Régime

Pourquoi les régimes amaigrissants sont-ils dangereux pour la santé ?

La communauté scientifique l’a prouvé depuis plusieurs années : la pratique de régimes amaigrissants est dangereuse pour la santé globale d’un individu  (physique ; psychologique et sociale). Paradoxalement, la conséquence majeure et récurrente de ces privations et exclusions alimentaires, quel que soit le régime, est la reprise de poids. Les chiffres de l’ANSES estiment ainsi que « 80% des individus reprennent le poids au bout d’un an ».

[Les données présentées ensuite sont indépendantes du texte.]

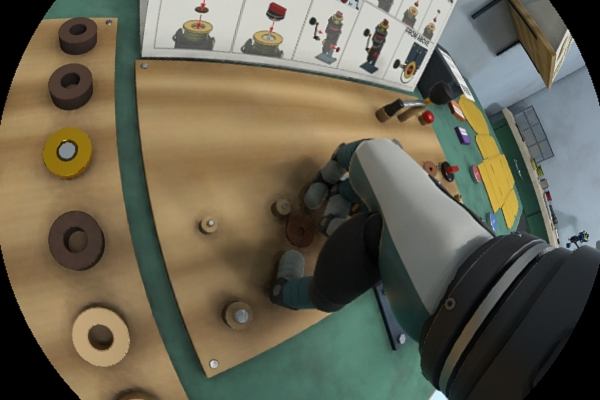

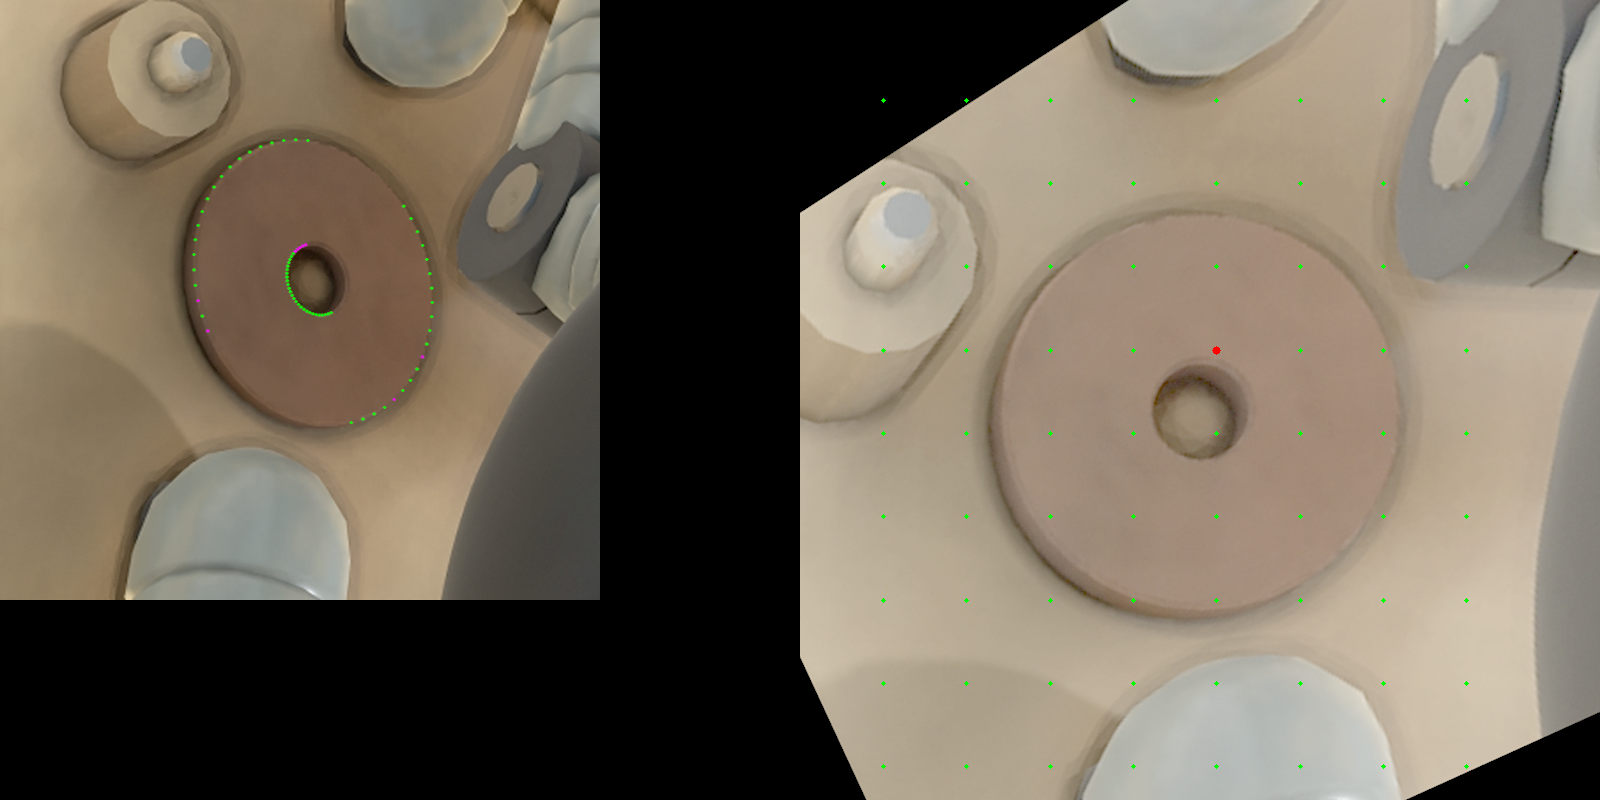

Les enquêtes réalisées sur le terrain confortent ces résultats, et l’on constate un faible taux de maintien de la perte de poids sur le long terme et des difficultés à suivre et à mettre en place ce genre de régimes restrictifs. Ces régimes qui ont été identifiés et nommés par la communauté scientifique bénéficient pourtant d’une très large diffusion auprès du public dans les médias.

Sensibiliser aux dangers des régimes amaigrissants : un objectif de santé publique.

Le dernier Programme National Nutrition Santé 2019-2023 a intégré un objectif visant à informer sur les risques liés aux régimes hors cadre médical auprès de la population et des professionnels. Car si dans le monde de la santé, cela fait quelques années qu’on recherche et propose des alternatives, très peu de communication de prévention ou de sensibilisation à la pratique des régimes est faite auprès du grand public. Le marché de « la perte de poids à tout prix » continue de prospérer tranquillement. Les blogueurs ou instagrameurs vendent chacun les mérites de leur régime qui a fonctionné pour eux, sans avoir aucunes connaissances scientifiques ou recul médical sur leur pratique. Des publicités pour des méthodes de régime ou des produits amaigrissants continuent d’être diffusées.

L’enquête Nutrinet souligne aussi le problème de l’image corporelle véhiculée dans notre société et explique en partie le nombre important de personnes se mettant au régime. Ainsi « Même chez les sujets de poids normal, 58 % des femmes et 27 % des hommes de poids normal souhaitent également peser moins». Dans ce dernier cas, la problématique des risques pour la santé que peut représenter le suivi de certains régimes amaigrissants se trouve amplifiée et d’autant plus grave que pour des personnes en surpoids dont une perte de poids peut apporter un bénéfice pour la santé. On peut parler d’une double peine pour une personne avec une corpulence normale qui effectue un régime amaigrissant.

Alors concrètement quels sont ces risques ?

Les principaux risques qui ressortent de l’enquête sont : des risques osseux, des risques rénaux, hépatiques et digestifs, des risques cardio-vasculaires et une reprise de poids à l’arrêt du régime.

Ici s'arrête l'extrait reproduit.